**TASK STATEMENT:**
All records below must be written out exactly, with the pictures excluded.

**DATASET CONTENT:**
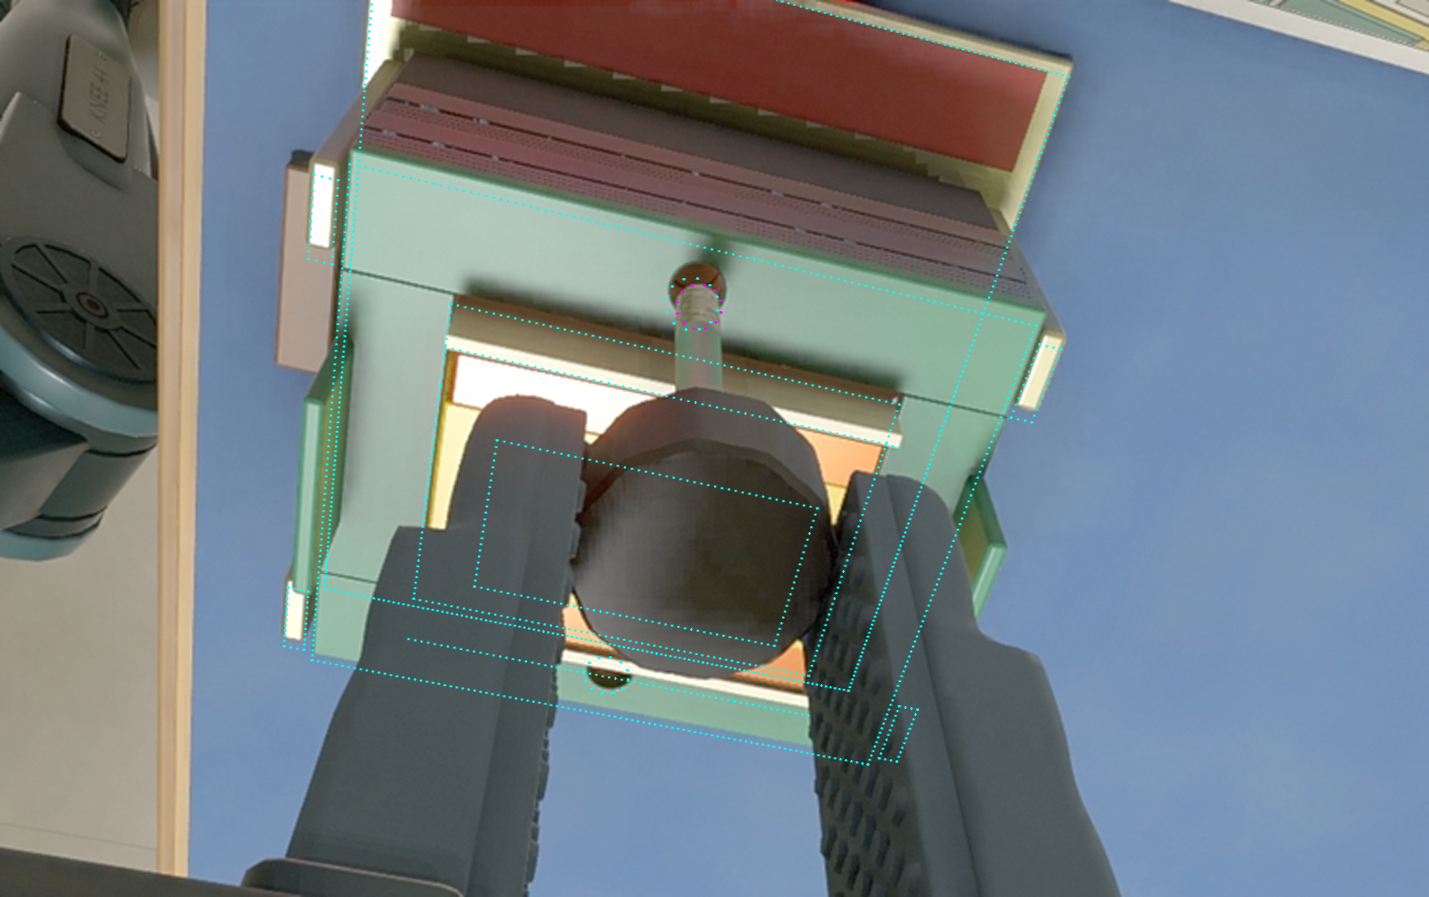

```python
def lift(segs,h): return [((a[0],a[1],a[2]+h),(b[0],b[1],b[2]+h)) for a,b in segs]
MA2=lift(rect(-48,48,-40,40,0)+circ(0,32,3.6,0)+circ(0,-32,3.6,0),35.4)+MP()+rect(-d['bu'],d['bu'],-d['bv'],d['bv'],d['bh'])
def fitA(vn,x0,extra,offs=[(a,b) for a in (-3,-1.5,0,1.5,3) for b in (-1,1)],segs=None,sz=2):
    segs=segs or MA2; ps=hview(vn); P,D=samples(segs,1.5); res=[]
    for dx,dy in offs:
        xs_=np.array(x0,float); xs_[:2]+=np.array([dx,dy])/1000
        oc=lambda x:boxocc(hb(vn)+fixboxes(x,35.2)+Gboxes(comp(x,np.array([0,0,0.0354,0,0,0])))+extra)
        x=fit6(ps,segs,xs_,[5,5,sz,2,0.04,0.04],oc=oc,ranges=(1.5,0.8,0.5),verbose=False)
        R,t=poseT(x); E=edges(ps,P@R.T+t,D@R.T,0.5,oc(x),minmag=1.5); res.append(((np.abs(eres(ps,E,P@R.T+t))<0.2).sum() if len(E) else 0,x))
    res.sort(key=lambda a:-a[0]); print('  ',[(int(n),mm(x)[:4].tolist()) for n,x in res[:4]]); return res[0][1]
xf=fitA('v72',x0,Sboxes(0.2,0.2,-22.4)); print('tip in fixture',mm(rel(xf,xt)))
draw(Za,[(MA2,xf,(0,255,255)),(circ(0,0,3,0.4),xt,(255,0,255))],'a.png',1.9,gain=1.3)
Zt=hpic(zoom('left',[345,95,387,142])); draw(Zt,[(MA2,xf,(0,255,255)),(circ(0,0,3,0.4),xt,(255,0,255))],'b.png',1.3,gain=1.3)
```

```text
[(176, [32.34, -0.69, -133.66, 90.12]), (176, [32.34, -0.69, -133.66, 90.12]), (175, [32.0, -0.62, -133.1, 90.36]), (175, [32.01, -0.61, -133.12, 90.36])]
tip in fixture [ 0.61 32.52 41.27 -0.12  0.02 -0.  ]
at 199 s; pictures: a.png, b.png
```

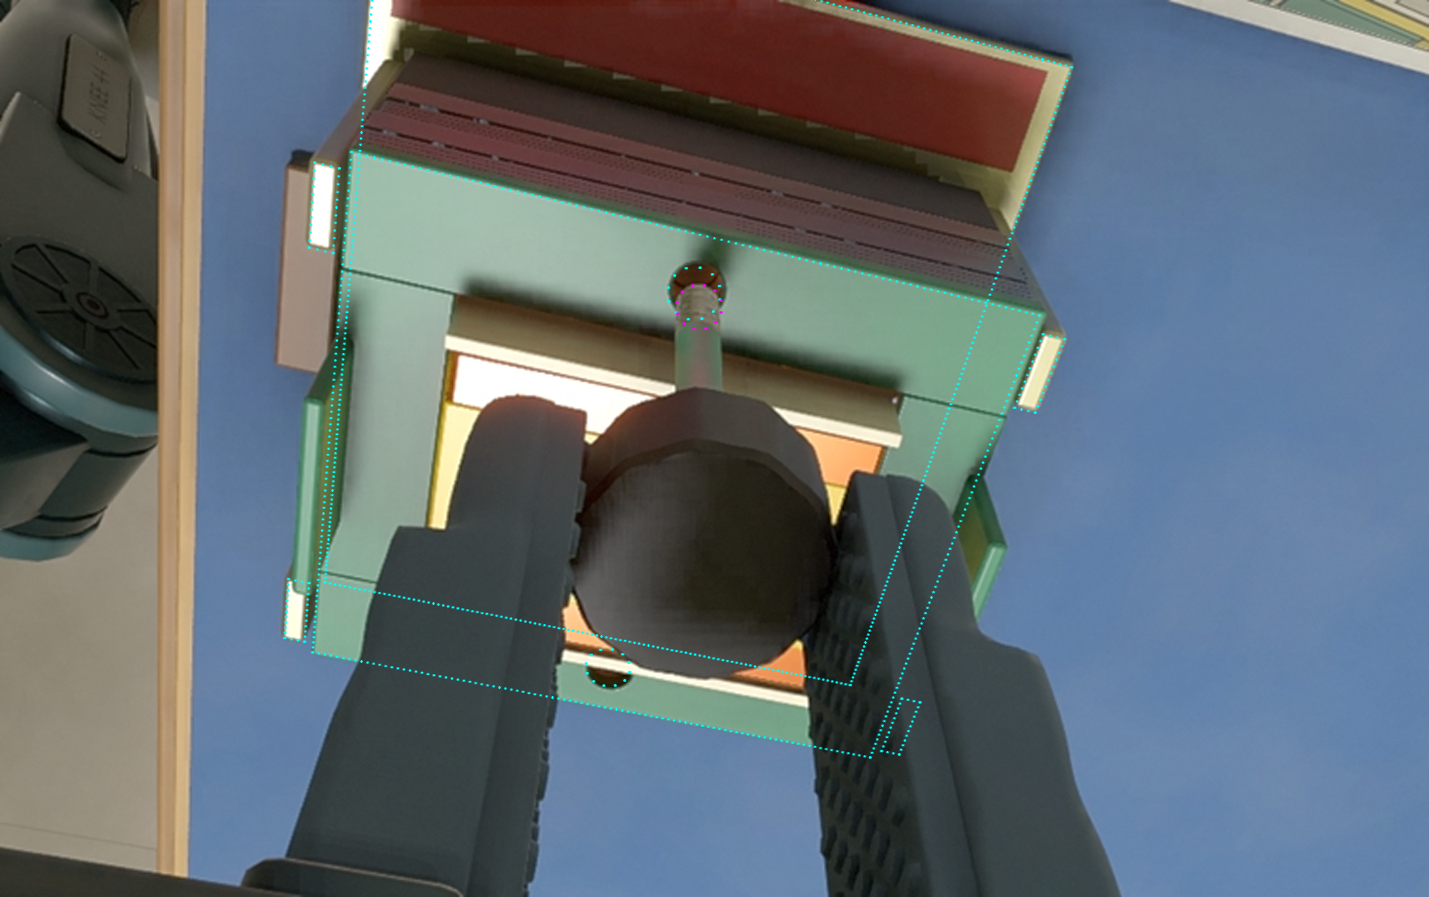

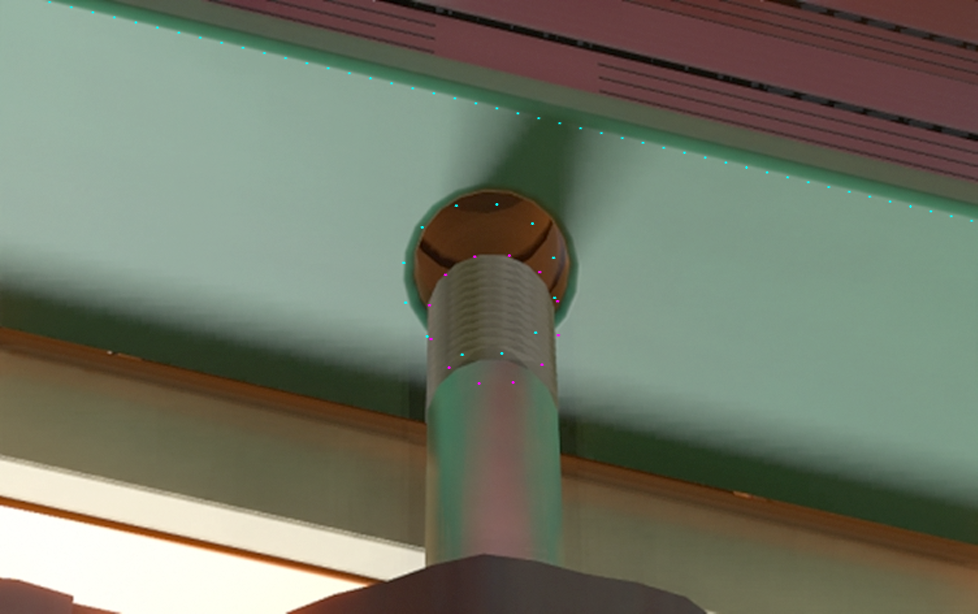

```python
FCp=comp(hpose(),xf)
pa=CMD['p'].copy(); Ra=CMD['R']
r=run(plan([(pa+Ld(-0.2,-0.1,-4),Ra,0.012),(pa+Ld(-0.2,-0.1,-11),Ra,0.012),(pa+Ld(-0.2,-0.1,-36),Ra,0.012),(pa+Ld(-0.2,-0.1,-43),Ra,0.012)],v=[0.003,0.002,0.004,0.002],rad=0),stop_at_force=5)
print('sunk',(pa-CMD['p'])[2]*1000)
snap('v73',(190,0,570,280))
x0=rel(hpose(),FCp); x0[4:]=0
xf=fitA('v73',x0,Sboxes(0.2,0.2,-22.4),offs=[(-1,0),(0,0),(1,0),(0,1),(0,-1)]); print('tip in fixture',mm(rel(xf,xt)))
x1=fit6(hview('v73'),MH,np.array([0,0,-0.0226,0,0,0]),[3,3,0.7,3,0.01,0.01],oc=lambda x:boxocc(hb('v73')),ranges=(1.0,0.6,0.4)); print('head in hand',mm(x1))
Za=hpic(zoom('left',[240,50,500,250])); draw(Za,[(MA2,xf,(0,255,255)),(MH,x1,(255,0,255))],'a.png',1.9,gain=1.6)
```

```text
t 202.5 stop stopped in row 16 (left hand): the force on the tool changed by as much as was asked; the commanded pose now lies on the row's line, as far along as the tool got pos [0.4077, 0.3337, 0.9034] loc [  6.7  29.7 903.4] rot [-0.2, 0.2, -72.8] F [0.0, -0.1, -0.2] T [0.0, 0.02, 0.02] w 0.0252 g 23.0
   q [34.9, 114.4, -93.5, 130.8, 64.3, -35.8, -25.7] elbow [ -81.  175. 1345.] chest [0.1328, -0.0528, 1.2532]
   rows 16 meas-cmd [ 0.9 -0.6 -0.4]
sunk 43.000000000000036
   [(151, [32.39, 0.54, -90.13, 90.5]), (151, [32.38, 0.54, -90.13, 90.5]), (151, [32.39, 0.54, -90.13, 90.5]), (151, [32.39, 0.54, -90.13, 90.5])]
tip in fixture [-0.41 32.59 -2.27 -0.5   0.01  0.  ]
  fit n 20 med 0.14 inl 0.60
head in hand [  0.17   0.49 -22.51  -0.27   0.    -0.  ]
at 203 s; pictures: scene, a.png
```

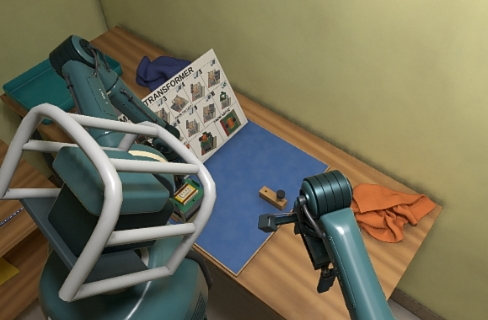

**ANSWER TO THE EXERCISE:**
```python
def lift(segs,h): return [((a[0],a[1],a[2]+h),(b[0],b[1],b[2]+h)) for a,b in segs]
MA2=lift(rect(-48,48,-40,40,0)+circ(0,32,3.6,0)+circ(0,-32,3.6,0),35.4)+MP()+rect(-d['bu'],d['bu'],-d['bv'],d['bv'],d['bh'])
def fitA(vn,x0,extra,offs=[(a,b) for a in (-3,-1.5,0,1.5,3) for b in (-1,1)],segs=None,sz=2):
    segs=segs or MA2; ps=hview(vn); P,D=samples(segs,1.5); res=[]
    for dx,dy in offs:
        xs_=np.array(x0,float); xs_[:2]+=np.array([dx,dy])/1000
        oc=lambda x:boxocc(hb(vn)+fixboxes(x,35.2)+Gboxes(comp(x,np.array([0,0,0.0354,0,0,0])))+extra)
        x=fit6(ps,segs,xs_,[5,5,sz,2,0.04,0.04],oc=oc,ranges=(1.5,0.8,0.5),verbose=False)
        R,t=poseT(x); E=edges(ps,P@R.T+t,D@R.T,0.5,oc(x),minmag=1.5); res.append(((np.abs(eres(ps,E,P@R.T+t))<0.2).sum() if len(E) else 0,x))
    res.sort(key=lambda a:-a[0]); print('  ',[(int(n),mm(x)[:4].tolist()) for n,x in res[:4]]); return res[0][1]
xf=fitA('v72',x0,Sboxes(0.2,0.2,-22.4)); print('tip in fixture',mm(rel(xf,xt)))
draw(Za,[(MA2,xf,(0,255,255)),(circ(0,0,3,0.4),xt,(255,0,255))],'a.png',1.9,gain=1.3)
Zt=hpic(zoom('left',[345,95,387,142])); draw(Zt,[(MA2,xf,(0,255,255)),(circ(0,0,3,0.4),xt,(255,0,255))],'b.png',1.3,gain=1.3)
```

```text
[(176, [32.34, -0.69, -133.66, 90.12]), (176, [32.34, -0.69, -133.66, 90.12]), (175, [32.0, -0.62, -133.1, 90.36]), (175, [32.01, -0.61, -133.12, 90.36])]
tip in fixture [ 0.61 32.52 41.27 -0.12  0.02 -0.  ]
at 199 s; pictures: a.png, b.png
```



```python
FCp=comp(hpose(),xf)
pa=CMD['p'].copy(); Ra=CMD['R']
r=run(plan([(pa+Ld(-0.2,-0.1,-4),Ra,0.012),(pa+Ld(-0.2,-0.1,-11),Ra,0.012),(pa+Ld(-0.2,-0.1,-36),Ra,0.012),(pa+Ld(-0.2,-0.1,-43),Ra,0.012)],v=[0.003,0.002,0.004,0.002],rad=0),stop_at_force=5)
print('sunk',(pa-CMD['p'])[2]*1000)
snap('v73',(190,0,570,280))
x0=rel(hpose(),FCp); x0[4:]=0
xf=fitA('v73',x0,Sboxes(0.2,0.2,-22.4),offs=[(-1,0),(0,0),(1,0),(0,1),(0,-1)]); print('tip in fixture',mm(rel(xf,xt)))
x1=fit6(hview('v73'),MH,np.array([0,0,-0.0226,0,0,0]),[3,3,0.7,3,0.01,0.01],oc=lambda x:boxocc(hb('v73')),ranges=(1.0,0.6,0.4)); print('head in hand',mm(x1))
Za=hpic(zoom('left',[240,50,500,250])); draw(Za,[(MA2,xf,(0,255,255)),(MH,x1,(255,0,255))],'a.png',1.9,gain=1.6)
```

```text
t 202.5 stop stopped in row 16 (left hand): the force on the tool changed by as much as was asked; the commanded pose now lies on the row's line, as far along as the tool got pos [0.4077, 0.3337, 0.9034] loc [  6.7  29.7 903.4] rot [-0.2, 0.2, -72.8] F [0.0, -0.1, -0.2] T [0.0, 0.02, 0.02] w 0.0252 g 23.0
   q [34.9, 114.4, -93.5, 130.8, 64.3, -35.8, -25.7] elbow [ -81.  175. 1345.] chest [0.1328, -0.0528, 1.2532]
   rows 16 meas-cmd [ 0.9 -0.6 -0.4]
sunk 43.000000000000036
   [(151, [32.39, 0.54, -90.13, 90.5]), (151, [32.38, 0.54, -90.13, 90.5]), (151, [32.39, 0.54, -90.13, 90.5]), (151, [32.39, 0.54, -90.13, 90.5])]
tip in fixture [-0.41 32.59 -2.27 -0.5   0.01  0.  ]
  fit n 20 med 0.14 inl 0.60
head in hand [  0.17   0.49 -22.51  -0.27   0.    -0.  ]
at 203 s; pictures: scene, a.png
```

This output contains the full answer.